La Contribution Sociale Généralisée (CSG) représente un poste important des prélèvements sociaux appliqués aux pensions de retraite. Pour les 13 millions d’affiliés au régime Agirc-Arrco, une vigilance particulière s’impose actuellement concernant le taux appliqué. Une mise à jour est en cours, et certains retraités doivent impérativement agir pour éviter des désagréments financiers.
Impact des prélèvements sociaux sur la retraite Agirc-Arrco
Les retraités du secteur privé affiliés à l’Agirc-Arrco constatent chaque mois une différence entre le montant brut annoncé et la somme effectivement versée. Cette disparité s’explique par l’application de divers prélèvements sociaux obligatoires. Parmi eux, la cotisation d’assurance maladie fixée à 1% pour les résidents métropolitains et 4,2% pour les expatriés constitue un premier poste.
S’ajoutent ensuite la Contribution au Remboursement de la Dette Sociale (CRDS) au taux de 0,5% et la Contribution Additionnelle de Solidarité pour l’Autonomie (CASA) fixée à 0,3%. Mais c’est surtout la CSG qui retient l’attention puisqu’elle varie selon quatre taux possibles : 0%, 3,8%, 6,6% ou 8,3%, déterminés en fonction de la situation fiscale personnelle du retraité.
Chaque année, le mois de mars marque traditionnellement la période de mise à jour de ce taux.
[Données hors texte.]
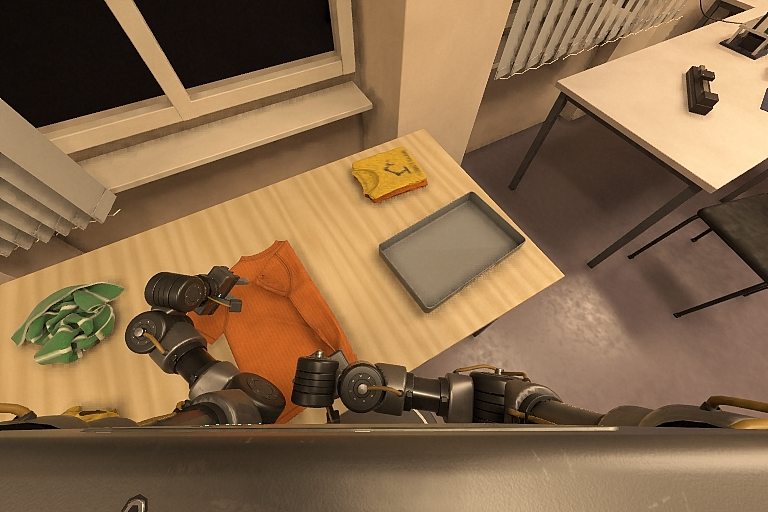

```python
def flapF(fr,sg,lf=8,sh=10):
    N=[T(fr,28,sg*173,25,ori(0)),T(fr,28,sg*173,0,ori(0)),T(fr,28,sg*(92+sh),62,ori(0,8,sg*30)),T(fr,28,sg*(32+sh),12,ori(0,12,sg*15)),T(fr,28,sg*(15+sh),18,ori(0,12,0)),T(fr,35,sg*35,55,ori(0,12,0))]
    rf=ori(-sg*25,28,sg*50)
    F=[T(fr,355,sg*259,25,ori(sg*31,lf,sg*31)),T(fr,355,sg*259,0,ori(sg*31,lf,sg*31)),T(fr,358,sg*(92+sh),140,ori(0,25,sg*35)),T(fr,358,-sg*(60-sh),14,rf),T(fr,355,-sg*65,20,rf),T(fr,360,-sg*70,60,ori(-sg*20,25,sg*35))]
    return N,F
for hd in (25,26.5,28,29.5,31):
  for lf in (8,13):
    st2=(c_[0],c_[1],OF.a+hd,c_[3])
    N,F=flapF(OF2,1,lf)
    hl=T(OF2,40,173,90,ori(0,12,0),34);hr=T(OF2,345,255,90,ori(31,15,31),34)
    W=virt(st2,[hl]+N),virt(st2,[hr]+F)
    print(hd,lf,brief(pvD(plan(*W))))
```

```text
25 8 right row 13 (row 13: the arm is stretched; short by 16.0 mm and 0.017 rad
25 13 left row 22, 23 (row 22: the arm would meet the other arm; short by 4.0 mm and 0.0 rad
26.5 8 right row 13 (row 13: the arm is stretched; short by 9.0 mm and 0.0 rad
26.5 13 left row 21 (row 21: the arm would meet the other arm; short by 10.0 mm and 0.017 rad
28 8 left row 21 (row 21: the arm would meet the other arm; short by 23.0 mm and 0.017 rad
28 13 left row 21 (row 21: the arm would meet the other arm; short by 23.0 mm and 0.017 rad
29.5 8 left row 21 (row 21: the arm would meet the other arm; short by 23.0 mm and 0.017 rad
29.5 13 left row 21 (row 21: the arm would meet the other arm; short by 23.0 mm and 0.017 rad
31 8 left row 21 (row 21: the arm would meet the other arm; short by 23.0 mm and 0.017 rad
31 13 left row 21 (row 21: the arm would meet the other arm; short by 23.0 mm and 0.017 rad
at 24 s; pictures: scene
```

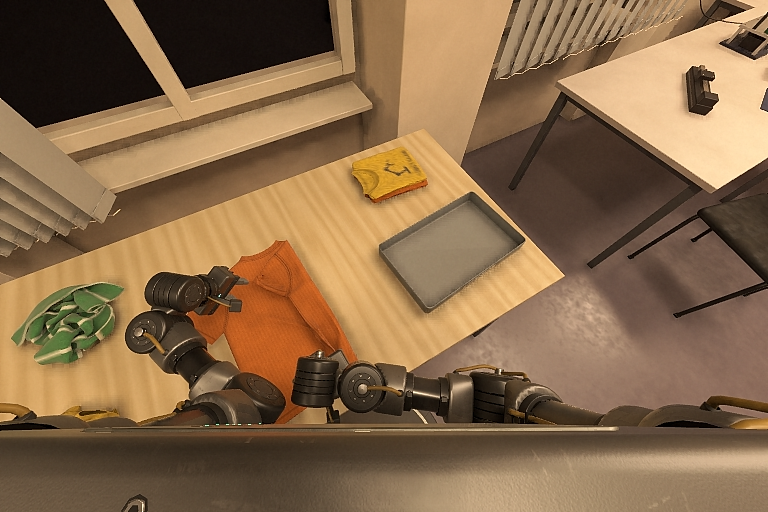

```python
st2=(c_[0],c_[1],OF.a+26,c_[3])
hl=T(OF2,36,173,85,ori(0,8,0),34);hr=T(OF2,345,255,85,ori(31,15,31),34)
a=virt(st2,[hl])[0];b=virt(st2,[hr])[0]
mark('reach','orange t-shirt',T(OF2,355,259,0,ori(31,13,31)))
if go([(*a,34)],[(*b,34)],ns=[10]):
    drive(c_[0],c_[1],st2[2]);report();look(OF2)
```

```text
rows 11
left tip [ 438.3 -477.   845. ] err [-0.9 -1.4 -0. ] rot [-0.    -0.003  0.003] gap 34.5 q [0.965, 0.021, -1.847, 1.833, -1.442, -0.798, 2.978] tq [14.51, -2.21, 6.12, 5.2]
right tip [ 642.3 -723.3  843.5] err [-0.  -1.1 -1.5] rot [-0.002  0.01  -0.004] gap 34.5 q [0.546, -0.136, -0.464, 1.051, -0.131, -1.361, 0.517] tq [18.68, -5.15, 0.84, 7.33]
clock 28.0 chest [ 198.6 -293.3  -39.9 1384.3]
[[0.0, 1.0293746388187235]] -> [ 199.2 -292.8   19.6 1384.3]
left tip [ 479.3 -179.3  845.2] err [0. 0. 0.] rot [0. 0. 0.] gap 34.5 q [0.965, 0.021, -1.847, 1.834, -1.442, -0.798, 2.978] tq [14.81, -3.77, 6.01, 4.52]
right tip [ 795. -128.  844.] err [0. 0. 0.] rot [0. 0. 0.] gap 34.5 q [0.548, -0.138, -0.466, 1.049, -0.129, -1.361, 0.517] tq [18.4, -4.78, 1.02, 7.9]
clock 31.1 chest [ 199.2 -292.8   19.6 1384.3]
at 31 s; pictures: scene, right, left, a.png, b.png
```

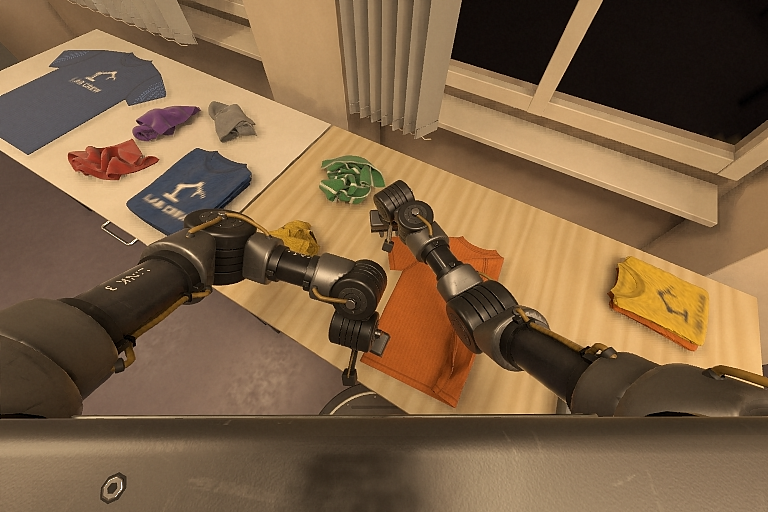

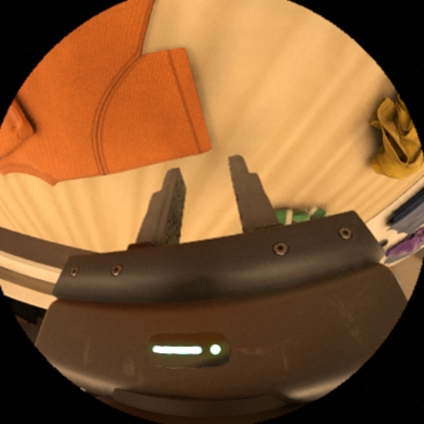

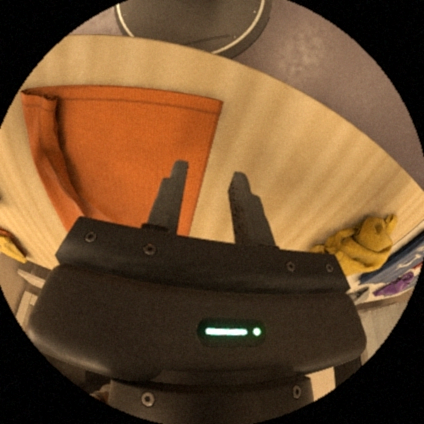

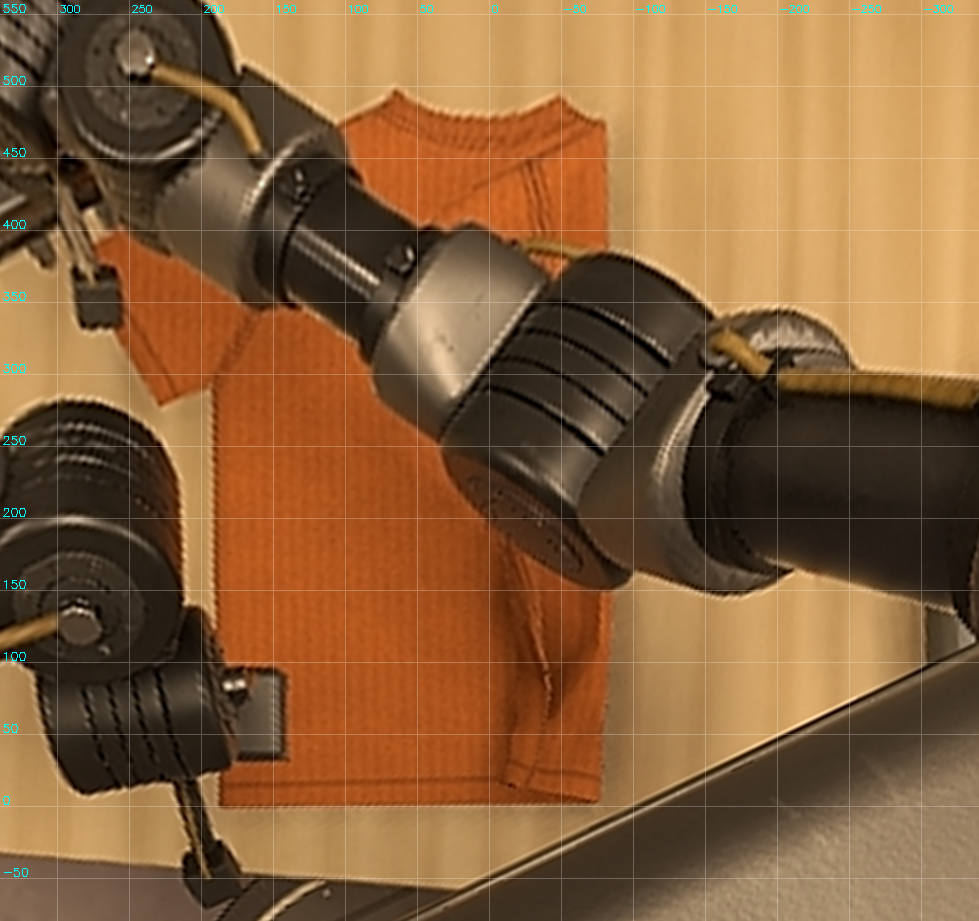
En fonction de l’évolution des revenus du foyer fiscal, le prélèvement peut augmenter ou diminuer, modifiant directement le montant net perçu. Cette actualisation, normalement automatique, repose sur la transmission d’informations entre les caisses d’assurance vieillesse et le régime complémentaire, sans démarche particulière du retraité.
Alerte aux retraités concernés par une révision de taux
Depuis le 25 mars dernier, l’Agirc-Arrco a entamé une vaste campagne d’information auprès de certains assurés. Des courriers individuels ont été adressés aux retraités dont les dossiers n’ont pas pu bénéficier de la mise à jour automatique du taux de CSG. Cette situation exceptionnelle nécessite une intervention du bénéficiaire pour régulariser sa situation.
Le courrier demande explicitement la transmission du dernier avis d’imposition, celui de 2024 sur les revenus de 2023. Ce document essentiel permet au régime de calculer précisément le taux de CSG applicable selon les revenus fiscaux de référence. L’enjeu est important : sans cette régularisation, le retraité s’expose au risque de percevoir une pension minorée si le taux appliqué est supérieur à celui correspondant à sa situation réelle.
À l’inverse, l’application d’un taux inférieur générera un trop-perçu, créant une dette que le retraité devra rembourser ultérieurement. Face à la revalorisation limitée à 0,8% des retraites en 2025, cette vigilance sur le taux de CSG devient encore plus cruciale pour préserver son pouvoir d’achat.
Démarches à entreprendre pour régulariser sa situation
Les retraités ayant reçu la notification doivent impérativement envoyer leur avis d’imposition à l’adresse indiquée dans le courrier. Cette campagne se poursuivra jusqu’au 14 avril 2025. Passé ce délai, les dossiers non régularisés conserveront leur configuration actuelle, avec les risques financiers associés.
Pour les assurés n’ayant pas reçu de courrier, cela signifie généralement que leur dossier a déjà fait l’objet d’une mise à jour automatique. En revanche, par prudence, il reste recommandé de vérifier sa situation en consultant son espace personnel sur le site de l’Agirc-Arrco. Ce portail permet d’accéder aux décomptes de paiement qui mentionnent clairement le taux de CSG appliqué.
En cas de doute persistant, contacter directement sa caisse de retraite complémentaire reste la solution la plus sûre. Être proactif dans cette démarche permet d’éviter des surprises désagréables sur les versements à venir et de s’assurer que le taux appliqué correspond bien à la situation fiscale actuelle du retraité.